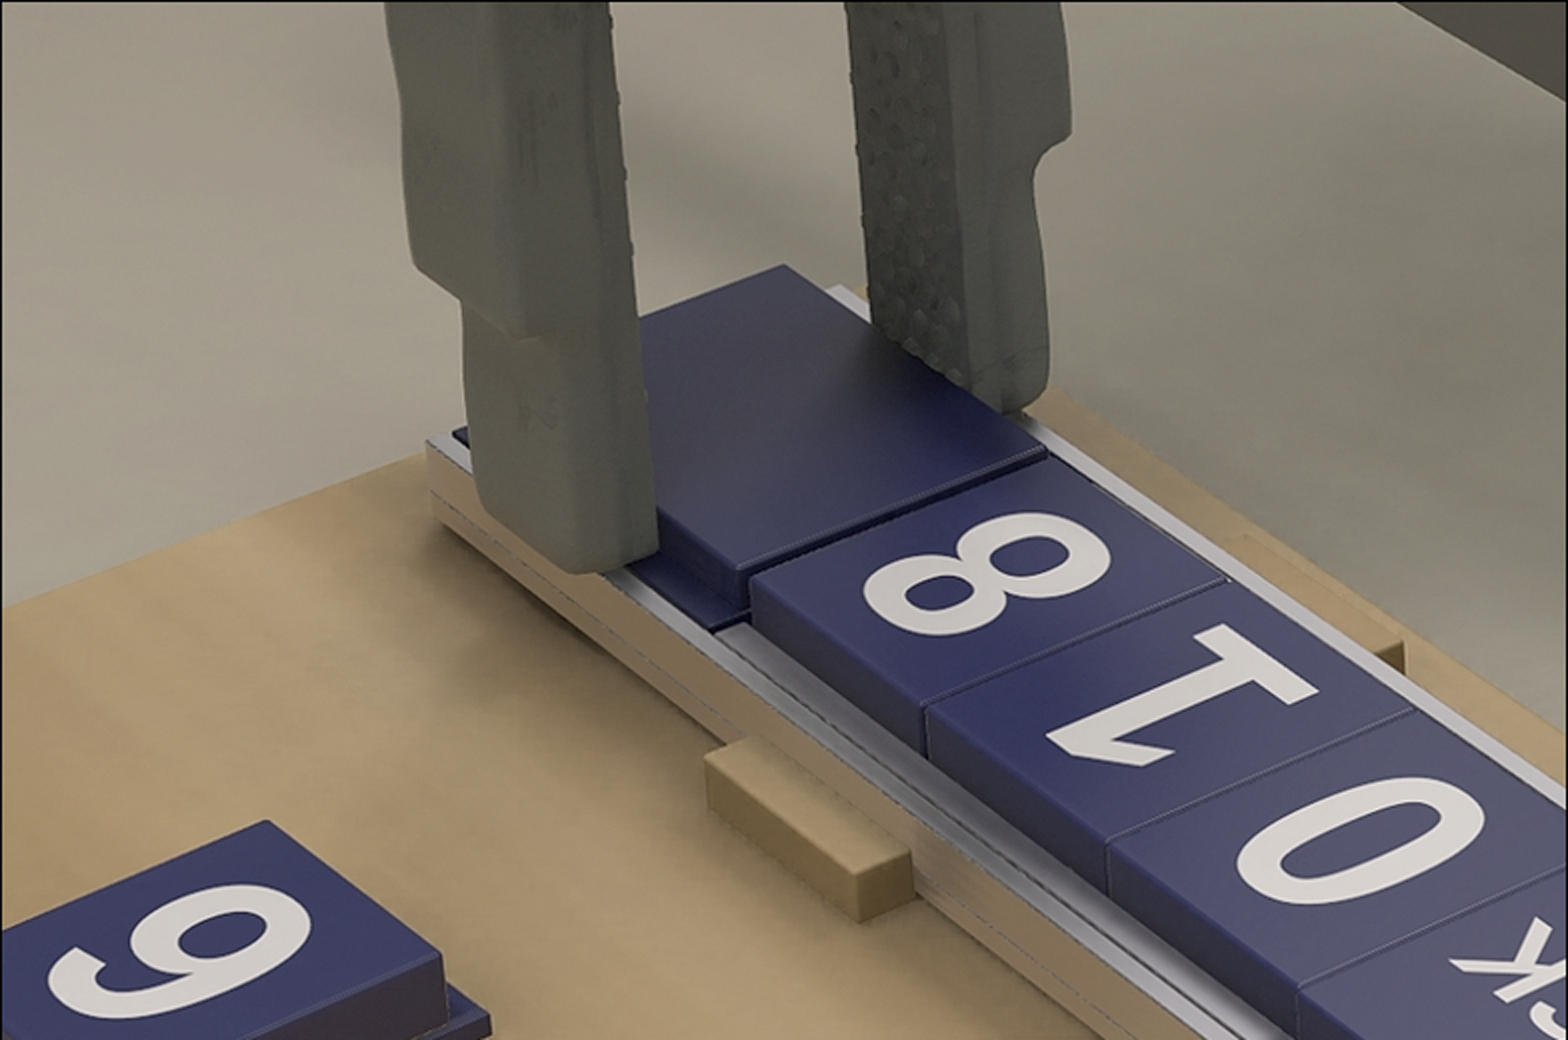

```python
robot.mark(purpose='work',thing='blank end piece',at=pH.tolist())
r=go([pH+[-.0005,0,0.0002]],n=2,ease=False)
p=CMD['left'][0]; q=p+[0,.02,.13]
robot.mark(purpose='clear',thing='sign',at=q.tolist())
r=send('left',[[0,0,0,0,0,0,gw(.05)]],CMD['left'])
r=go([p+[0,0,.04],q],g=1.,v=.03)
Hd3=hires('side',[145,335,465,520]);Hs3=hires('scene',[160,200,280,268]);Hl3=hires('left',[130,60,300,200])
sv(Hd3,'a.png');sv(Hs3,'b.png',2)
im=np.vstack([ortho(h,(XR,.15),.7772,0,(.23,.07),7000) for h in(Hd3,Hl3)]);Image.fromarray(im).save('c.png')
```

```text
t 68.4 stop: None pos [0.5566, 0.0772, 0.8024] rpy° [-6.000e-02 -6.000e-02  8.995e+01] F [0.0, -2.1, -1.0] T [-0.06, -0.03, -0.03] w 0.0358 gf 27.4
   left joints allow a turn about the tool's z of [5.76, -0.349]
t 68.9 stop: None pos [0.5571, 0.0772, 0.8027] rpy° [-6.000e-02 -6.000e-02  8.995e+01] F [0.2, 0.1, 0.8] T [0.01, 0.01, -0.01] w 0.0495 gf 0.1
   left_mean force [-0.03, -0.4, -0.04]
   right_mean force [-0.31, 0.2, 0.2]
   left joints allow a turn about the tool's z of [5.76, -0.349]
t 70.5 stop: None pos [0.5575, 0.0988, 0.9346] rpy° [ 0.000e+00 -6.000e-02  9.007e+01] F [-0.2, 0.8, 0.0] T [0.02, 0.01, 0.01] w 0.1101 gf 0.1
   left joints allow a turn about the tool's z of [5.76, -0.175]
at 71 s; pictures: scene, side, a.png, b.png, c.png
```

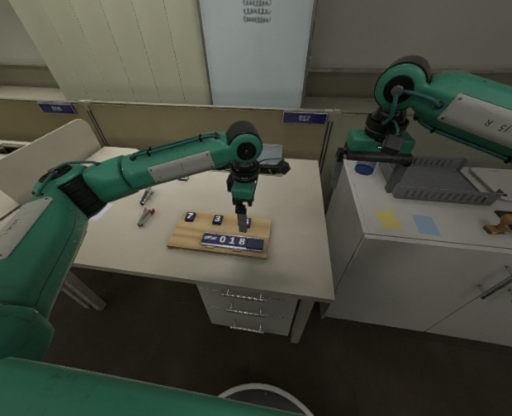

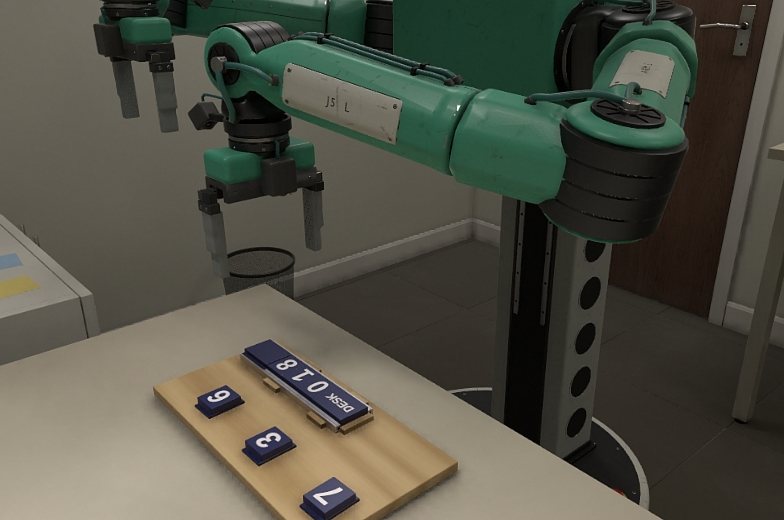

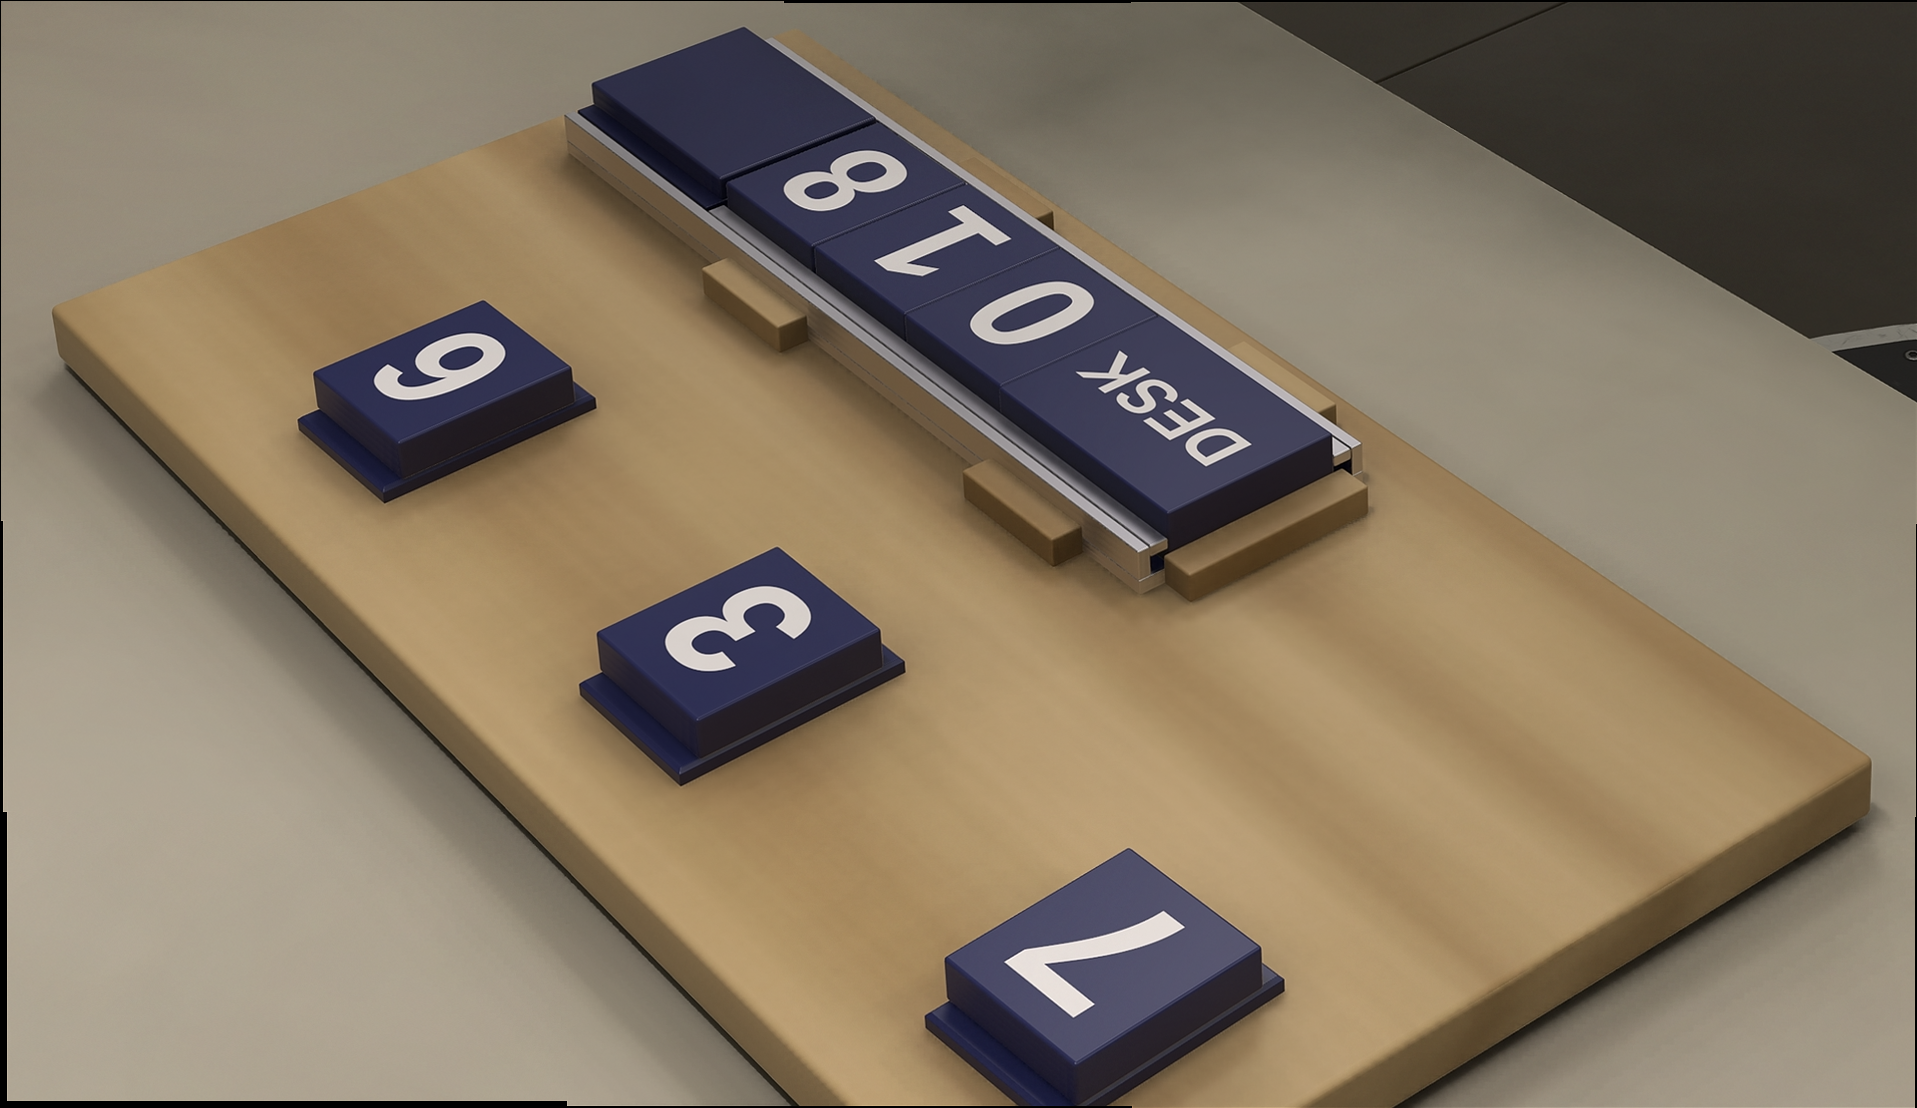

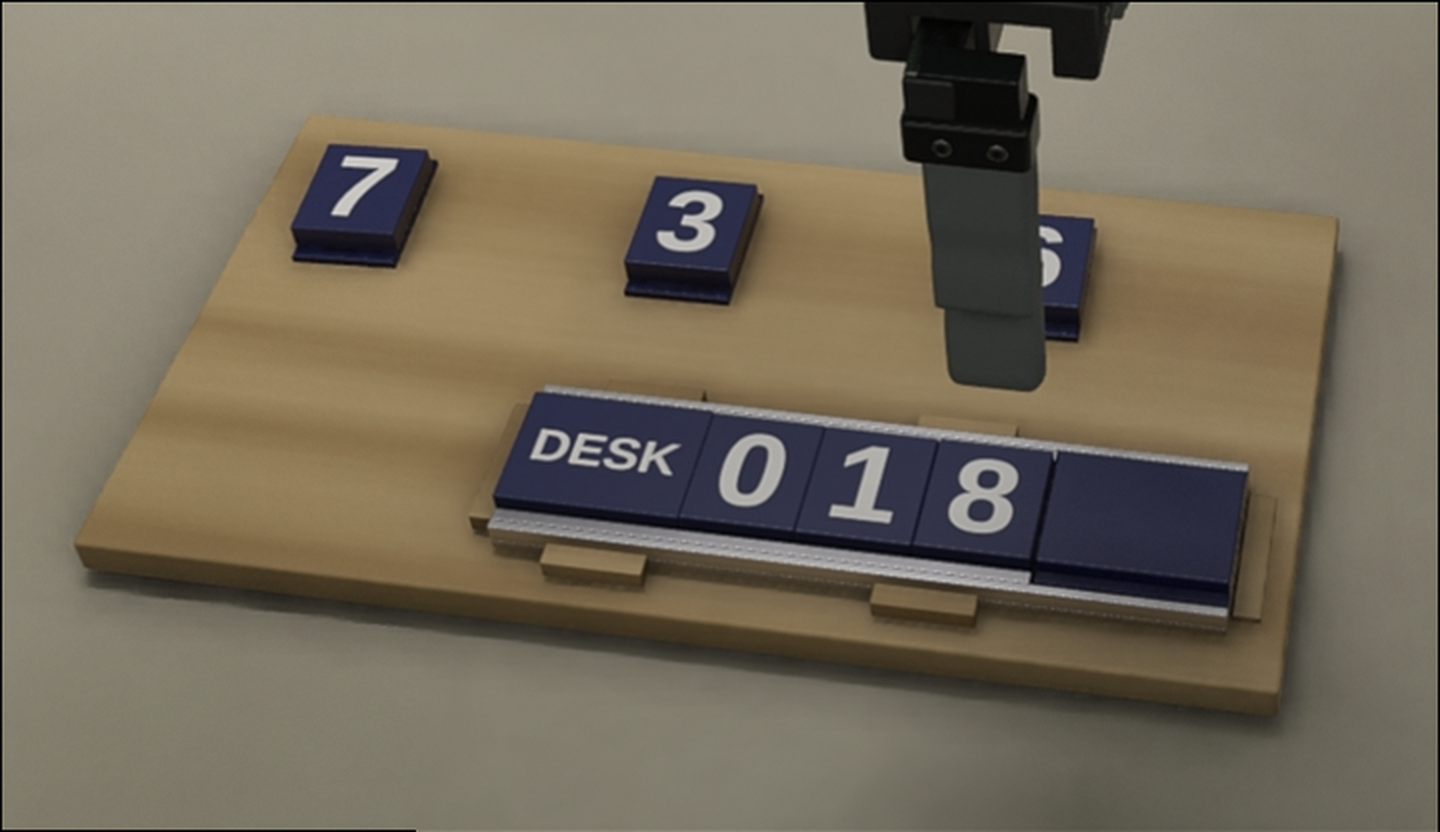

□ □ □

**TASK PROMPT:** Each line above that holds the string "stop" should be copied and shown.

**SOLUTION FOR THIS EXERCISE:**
t 68.4 stop: None pos [0.5566, 0.0772, 0.8024] rpy° [-6.000e-02 -6.000e-02  8.995e+01] F [0.0, -2.1, -1.0] T [-0.06, -0.03, -0.03] w 0.0358 gf 27.4
t 68.9 stop: None pos [0.5571, 0.0772, 0.8027] rpy° [-6.000e-02 -6.000e-02  8.995e+01] F [0.2, 0.1, 0.8] T [0.01, 0.01, -0.01] w 0.0495 gf 0.1
t 70.5 stop: None pos [0.5575, 0.0988, 0.9346] rpy° [ 0.000e+00 -6.000e-02  9.007e+01] F [-0.2, 0.8, 0.0] T [0.02, 0.01, 0.01] w 0.1101 gf 0.1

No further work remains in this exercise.